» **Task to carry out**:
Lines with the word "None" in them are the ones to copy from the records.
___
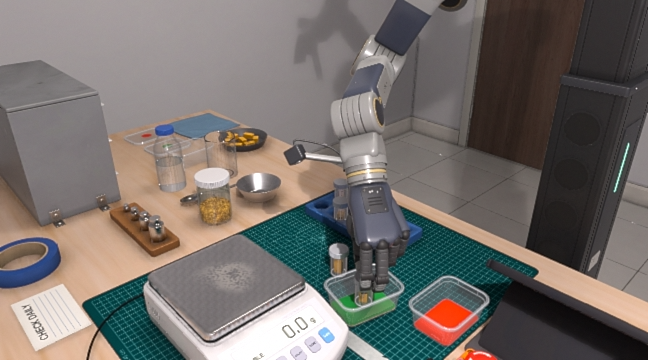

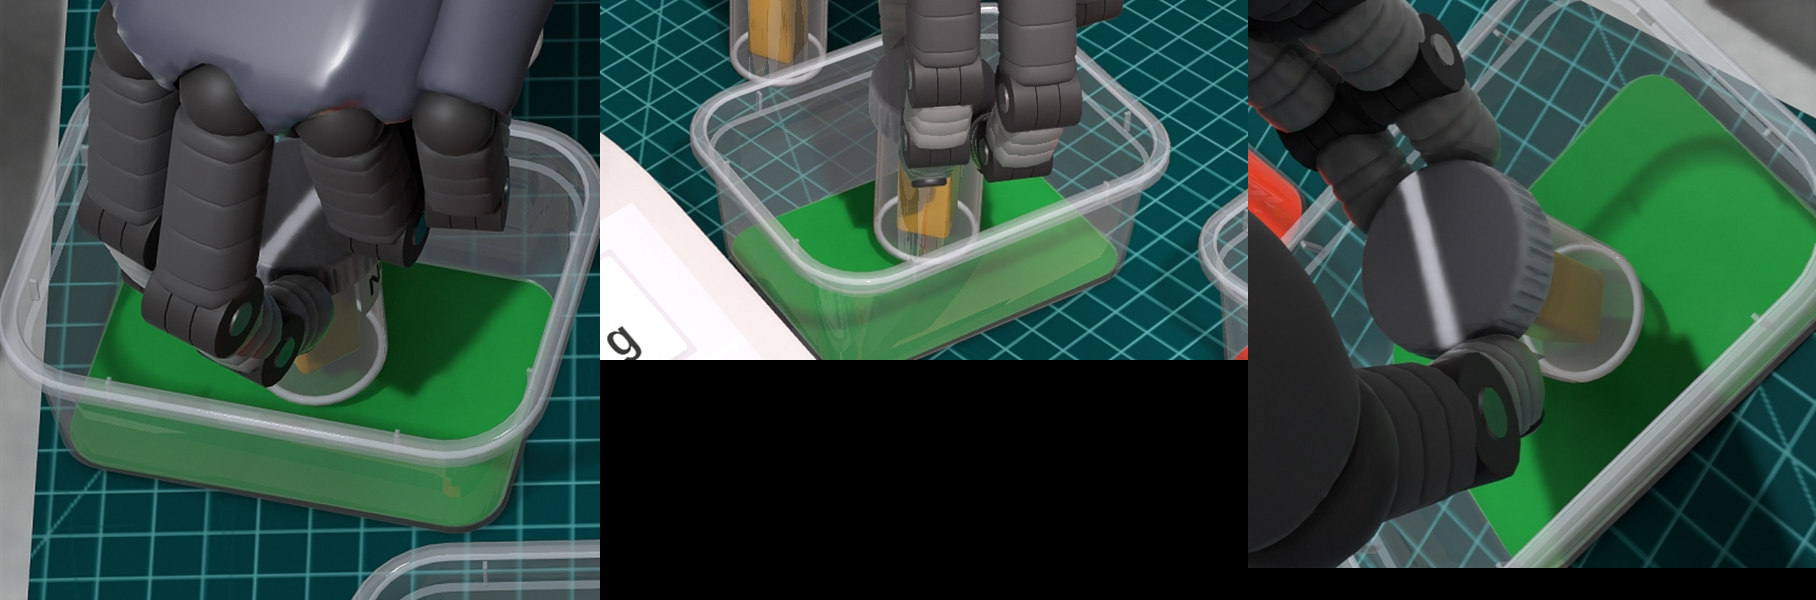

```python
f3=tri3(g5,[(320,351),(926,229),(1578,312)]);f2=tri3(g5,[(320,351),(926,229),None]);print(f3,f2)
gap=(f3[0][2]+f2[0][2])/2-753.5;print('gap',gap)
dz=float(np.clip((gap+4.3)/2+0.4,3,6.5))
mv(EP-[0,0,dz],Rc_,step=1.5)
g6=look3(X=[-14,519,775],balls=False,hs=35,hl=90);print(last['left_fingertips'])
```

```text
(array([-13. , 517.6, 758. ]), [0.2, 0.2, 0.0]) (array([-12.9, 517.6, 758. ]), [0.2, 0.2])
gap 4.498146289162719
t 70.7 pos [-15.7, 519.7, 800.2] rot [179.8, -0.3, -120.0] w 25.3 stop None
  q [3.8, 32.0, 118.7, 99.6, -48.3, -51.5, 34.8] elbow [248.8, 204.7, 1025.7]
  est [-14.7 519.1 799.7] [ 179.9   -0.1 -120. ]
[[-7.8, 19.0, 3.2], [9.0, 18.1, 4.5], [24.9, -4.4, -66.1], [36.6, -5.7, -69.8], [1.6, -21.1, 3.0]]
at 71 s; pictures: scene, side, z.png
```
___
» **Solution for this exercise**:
f3=tri3(g5,[(320,351),(926,229),(1578,312)]);f2=tri3(g5,[(320,351),(926,229),None]);print(f3,f2)
t 70.7 pos [-15.7, 519.7, 800.2] rot [179.8, -0.3, -120.0] w 25.3 stop None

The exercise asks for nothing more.